The following tests may also be ordered:

  • Blood test: These measure how well the liver is functioning. If levels of alanine transaminase (ALT) and aspartate transaminase (AST) are high, the patient may have hepatitis.
  • Imaging tests: Ultrasound, CT, or MRI scans can be used to see whether the liver is enlarged and detect any scarring or nodules.
  • Biopsy: A small sample of liver cells is extracted and examined under a microscope. The biopsy can confirm cirrhosis and its cause.
  • Endoscopy: The doctor inserts a long, thin tube with a light and video camera at the end goes through the esophagus and into the stomach. The doctor looks out for swollen blood vessels called varices than can be a sign of cirrhosis.

Complications

Cirrhosis can lead to several other conditions, some of which are life threatening. These include:

Ascites or edema: Ascites is an accumulation of fluid in the abdomen, and edema is an accumulation of fluid in the legs. They can be treated with a diet low in salt and diuretics. In severe cases, fluid may have to be drained repeatedly. Sometimes surgery is needed.

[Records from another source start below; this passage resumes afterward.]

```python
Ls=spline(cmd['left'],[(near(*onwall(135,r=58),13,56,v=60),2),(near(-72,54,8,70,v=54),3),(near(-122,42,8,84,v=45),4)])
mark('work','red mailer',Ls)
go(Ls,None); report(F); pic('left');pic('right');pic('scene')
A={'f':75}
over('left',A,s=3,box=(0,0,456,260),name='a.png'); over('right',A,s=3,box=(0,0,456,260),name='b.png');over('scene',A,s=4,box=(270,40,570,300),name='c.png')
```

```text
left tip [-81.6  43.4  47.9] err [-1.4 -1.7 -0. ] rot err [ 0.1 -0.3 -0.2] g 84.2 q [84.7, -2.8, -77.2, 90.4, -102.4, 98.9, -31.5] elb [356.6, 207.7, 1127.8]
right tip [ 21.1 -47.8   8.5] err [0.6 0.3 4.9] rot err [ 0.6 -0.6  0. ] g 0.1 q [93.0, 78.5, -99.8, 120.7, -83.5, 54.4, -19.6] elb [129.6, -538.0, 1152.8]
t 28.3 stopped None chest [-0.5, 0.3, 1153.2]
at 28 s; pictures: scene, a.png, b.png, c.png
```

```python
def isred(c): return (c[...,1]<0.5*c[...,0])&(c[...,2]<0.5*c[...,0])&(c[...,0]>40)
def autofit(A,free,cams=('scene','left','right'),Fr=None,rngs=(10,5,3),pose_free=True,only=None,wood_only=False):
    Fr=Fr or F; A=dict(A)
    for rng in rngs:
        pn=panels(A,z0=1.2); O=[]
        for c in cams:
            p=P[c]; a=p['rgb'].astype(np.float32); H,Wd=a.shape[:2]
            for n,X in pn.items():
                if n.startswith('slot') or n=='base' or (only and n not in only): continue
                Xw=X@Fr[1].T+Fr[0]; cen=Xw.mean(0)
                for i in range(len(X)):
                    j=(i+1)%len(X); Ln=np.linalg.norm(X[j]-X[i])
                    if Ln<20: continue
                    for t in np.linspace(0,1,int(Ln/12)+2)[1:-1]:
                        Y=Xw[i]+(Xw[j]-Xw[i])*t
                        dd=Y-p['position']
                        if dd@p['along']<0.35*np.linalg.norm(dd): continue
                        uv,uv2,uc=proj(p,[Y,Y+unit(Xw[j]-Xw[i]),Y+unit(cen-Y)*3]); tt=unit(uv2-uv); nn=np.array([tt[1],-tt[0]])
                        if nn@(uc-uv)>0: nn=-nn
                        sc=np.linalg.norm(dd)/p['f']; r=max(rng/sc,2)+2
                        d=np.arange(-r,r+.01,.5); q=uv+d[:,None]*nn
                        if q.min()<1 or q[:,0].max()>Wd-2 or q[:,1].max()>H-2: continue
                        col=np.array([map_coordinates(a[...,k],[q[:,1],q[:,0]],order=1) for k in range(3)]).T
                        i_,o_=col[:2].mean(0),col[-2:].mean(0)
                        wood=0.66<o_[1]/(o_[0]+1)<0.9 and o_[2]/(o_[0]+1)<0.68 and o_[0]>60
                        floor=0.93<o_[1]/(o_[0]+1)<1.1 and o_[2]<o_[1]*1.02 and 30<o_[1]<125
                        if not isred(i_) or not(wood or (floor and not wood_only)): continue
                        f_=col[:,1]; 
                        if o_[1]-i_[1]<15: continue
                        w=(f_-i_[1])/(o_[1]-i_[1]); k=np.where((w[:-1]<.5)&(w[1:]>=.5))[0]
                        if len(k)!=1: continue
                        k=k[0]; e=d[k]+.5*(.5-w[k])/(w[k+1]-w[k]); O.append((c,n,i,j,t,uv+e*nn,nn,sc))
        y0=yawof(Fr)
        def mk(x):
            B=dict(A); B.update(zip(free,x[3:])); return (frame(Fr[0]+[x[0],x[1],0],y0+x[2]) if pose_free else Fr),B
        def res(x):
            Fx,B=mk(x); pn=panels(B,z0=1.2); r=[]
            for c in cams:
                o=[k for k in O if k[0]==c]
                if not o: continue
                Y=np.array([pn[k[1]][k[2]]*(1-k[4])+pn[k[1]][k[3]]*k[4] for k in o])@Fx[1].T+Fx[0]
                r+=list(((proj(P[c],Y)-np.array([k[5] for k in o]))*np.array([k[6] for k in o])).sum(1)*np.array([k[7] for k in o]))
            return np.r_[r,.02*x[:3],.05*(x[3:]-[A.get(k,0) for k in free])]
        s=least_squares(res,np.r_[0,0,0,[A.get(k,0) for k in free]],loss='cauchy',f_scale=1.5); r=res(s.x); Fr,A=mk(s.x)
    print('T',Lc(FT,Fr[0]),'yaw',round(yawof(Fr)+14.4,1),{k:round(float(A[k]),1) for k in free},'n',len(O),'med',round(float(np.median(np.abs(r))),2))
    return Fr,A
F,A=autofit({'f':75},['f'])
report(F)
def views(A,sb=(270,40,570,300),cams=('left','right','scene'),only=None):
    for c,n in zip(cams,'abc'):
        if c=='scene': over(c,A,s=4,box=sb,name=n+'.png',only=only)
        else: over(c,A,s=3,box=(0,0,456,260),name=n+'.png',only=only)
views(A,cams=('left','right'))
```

Varices and portal hypertension: These are large swollen and esophagus and stomach veins. They can increase blood pressure in a vessel called the portal vein of that carries blood from the spleen and intestine to the liver. Varices can rupture, causing severe blood loss and blood clots.

Hepatic encephalopathy: This refers to high levels of toxins in the blood where the liver is filtering and not all of them successfully.

Hepatocellular carcinoma: This is the most common type of liver cancer. It is the third leading cause of cancer death worldwide.

hepatopulmonary syndrome (HPS): HPS Medical defined as a combination of liver disease, dilated blood vessels in the lungs, and abnormalities in gas exchange. It is linked to an increase in the mortality rate of people waiting for a liver transplant.

coagulation disorders: Cirrhosis can cause problems with blood clotting, resulting in potentially fatal bleeding and clotting.

Prevention

To stop cirrhosis, it is strongly recommended that you remain within acceptable regular and weekly alcohol limits. Please review the following useful information on drinking in moderation from the Centers for Disease Control and Prevention ( CDC).

Individuals suffering from cirrhosis should avoid alcohol altogether. Alcohol speed the disease progression up.

Be sure to take the following steps to prevent contracting hepatitis B and C:

  • Use a condom when having sex.
  • Do not share needles when injecting drugs.
  • People at risk of becoming infected with hepatitis B, such as healthcare workers, social care workers, and police personnel, can be vaccinated

Since cirrhosis can not be reversed or remedied once it reaches a certain stage, the best form of treatment is often considered to be prevention.